I actually wish “rewrite in Rust” was a more significant target in the Rust space. Acknowledging that while Rust is not great for prototyping, the correctness/performance advantages it provides justifies a rewrite for the long-term maintenance of software—provided that the tools exist to ease that migration.
josephg|2 months ago
I've taken to using typescript for prototyping - since its fast (enough), and its trivial to run both on the server (via bun) or in a browser. The type system is similar enough to rust that swapping back and forth is pretty easy. And there's a great package ecosystem.
I'll get something working, iterate on the design, maybe go through a few rewrites and when I'm happy enough with the network protocol / UI / data layout, pull out rust, port everything across and optimize.
Its easier than you think to port code like this. Our intuition is all messed up when it comes to moving code between languages because we look at a big project and think of how long it took to write that in the first place. But rewriting code from imperative language A to B is a relatively mechanical process. Its much faster than you think. I'm surprised it doesn't happen more often.
theshrike79|2 months ago
With Python I can easily iterate on solutions, observe them as they change, use the REPL to debug things and in general just write bad code just to get it working. I do try to add type annotations etc and not go full "yolo Javascript everything is an object" -style :)
But in the end running Python code on someone else's computer is a pain in the ass, so when I'm done I usually use an LLM to rewrite the whole thing in Go, which in most cases gives me a nice speedup and more importantly I get a single executable I can just copy around and run.
In a few cases the solution requires a Python library that doesn't have a Go equivalent I just stick with the Python one and shove it in a container or something for distribution.
timschmidt|2 months ago
I don't find that to be the case.

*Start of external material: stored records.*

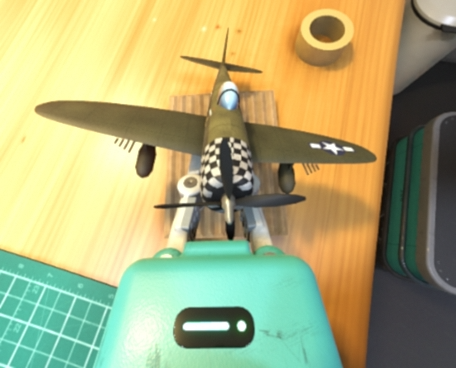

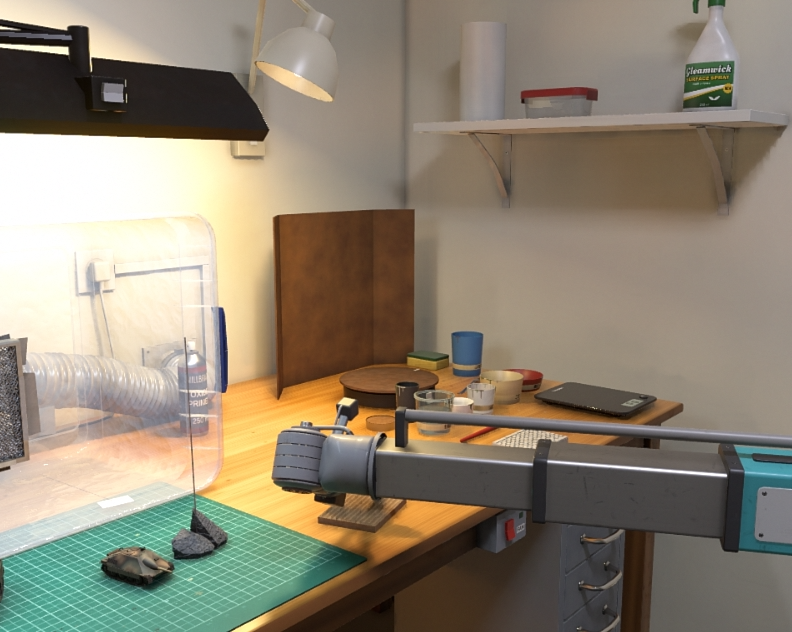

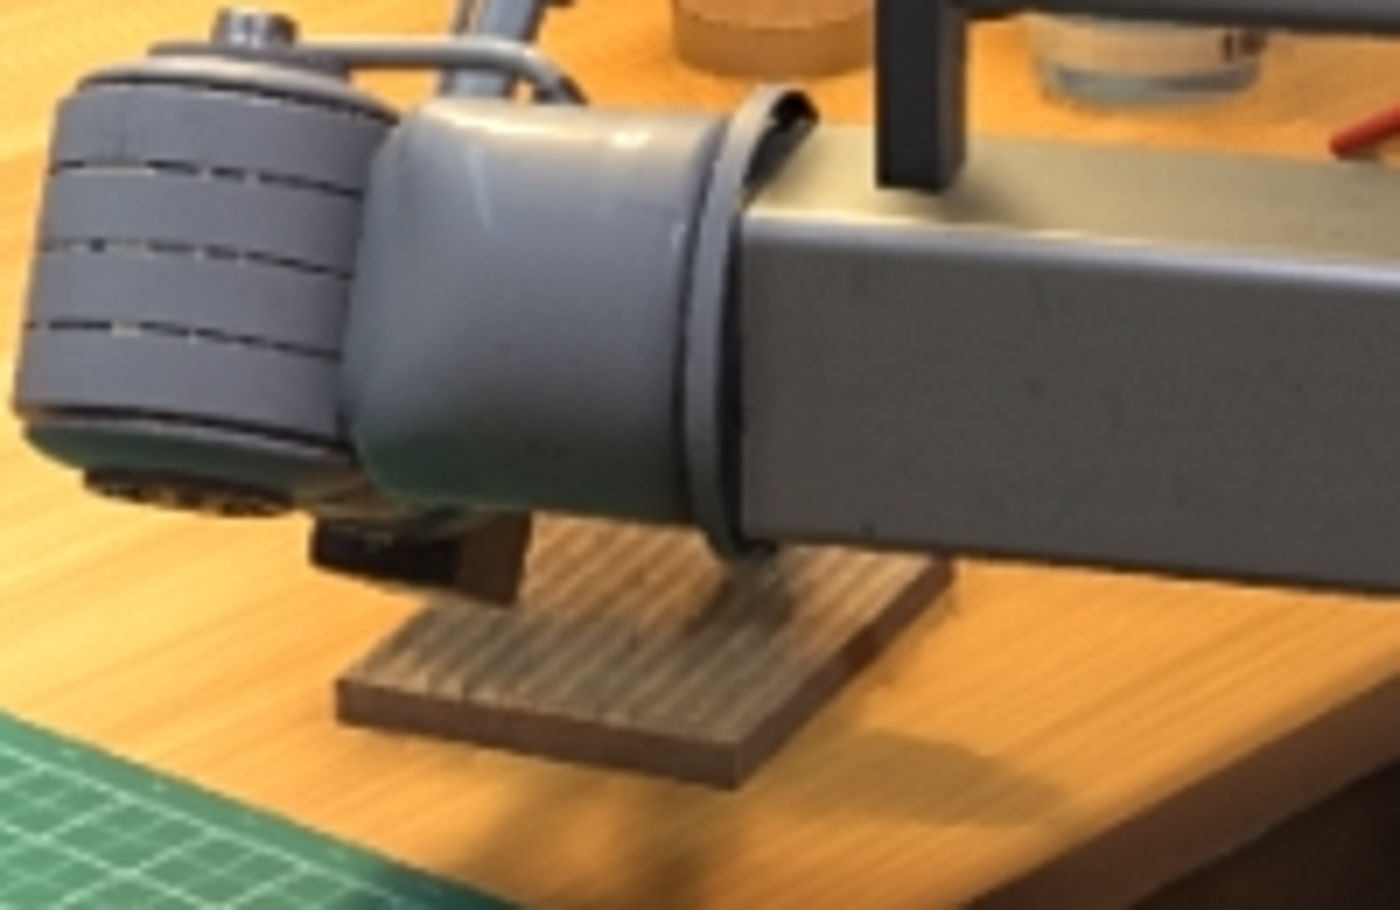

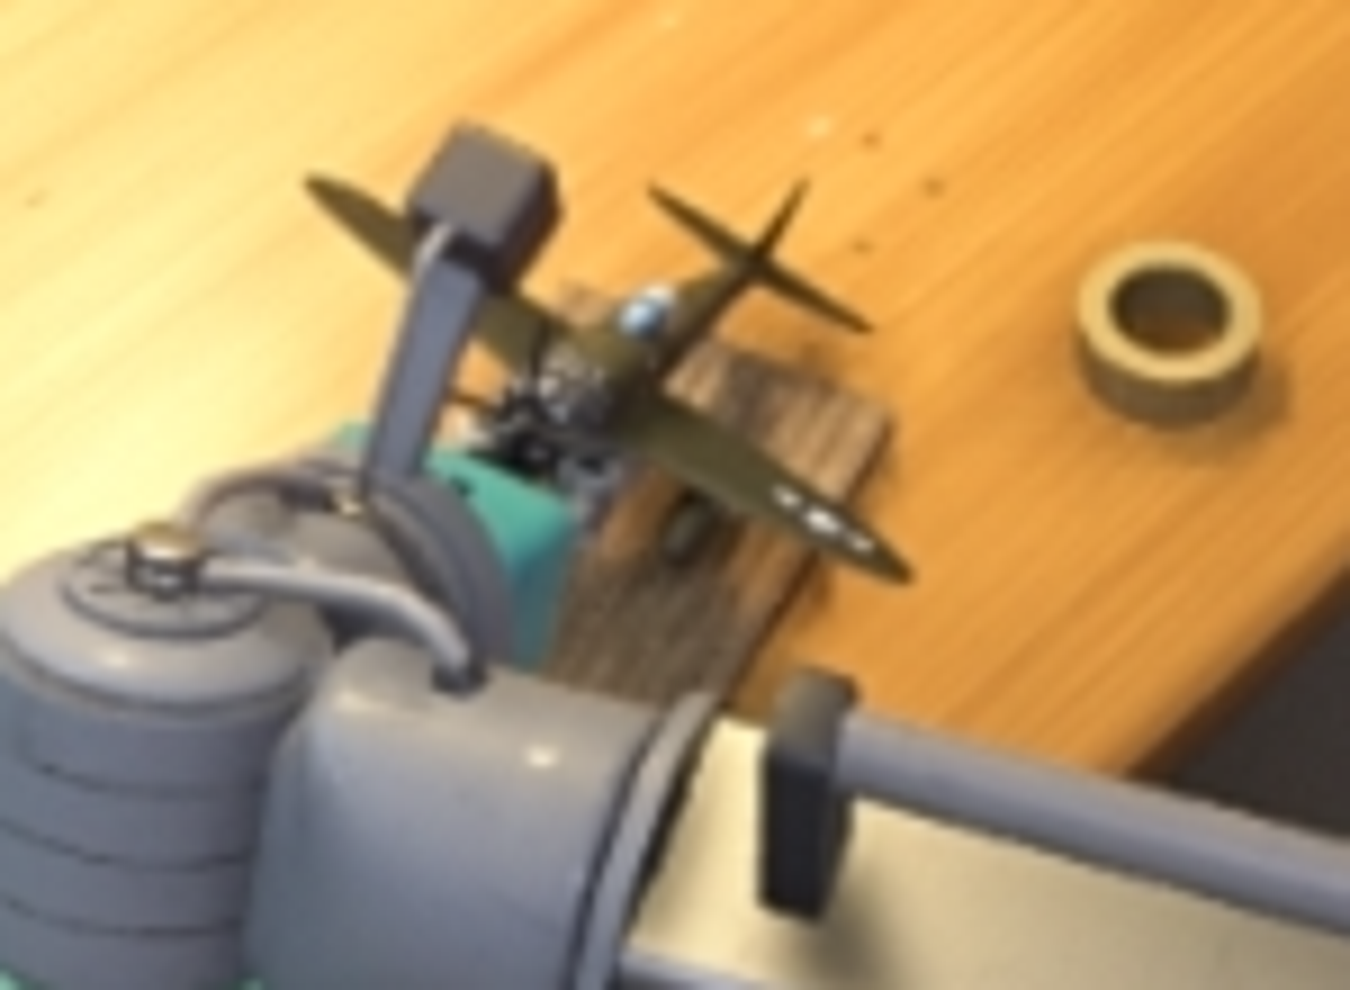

It may be slower for a month or two while you learn how to work with the borrow checker, but after the adjustment period, the ideas flow just as quickly as any other language.
Additionally, being able to tell at a glance what sort of data functions require and return saves a ton of reading and thinking about libraries and even code I wrote myself last week. And the benefits of Cargo in quickly building complex projects cannot be overstated.
All that considered, I find Rust to be quite a bit faster to write software in than C++, which is probably it's closest competitor in terms of capabilities. This can be seen at a macro scale in how quickly the Rust library ecosystem has grown.
nu11ptr|2 months ago
I do agree that OFTEN you can get good velocity, but there IS a cost to any large scale program written in Rust. I think it is worth it (at least for me, on my personal time), but I can see where a business might find differently for many types of programs.
zozbot234|2 months ago
pjmlp|2 months ago
Unfortunately too many people accept using computers requires using broken produts, something that most people would return on the same day with other kind of goods.
littlestymaar|2 months ago
YMMV on that, but IMHO the bigger part of that is the ecosystem , especially for back-end. And by that metric, you should never use anything else than JS for prototyping.
Go will also be faster than Rust to prototype backend stuff with because most of what you need is in the standard library. But not by a large margin and you'll lose that benefit by the time you get to production.
I think most people vastly overestimate the friction added by the borrow checker once you get up to speed.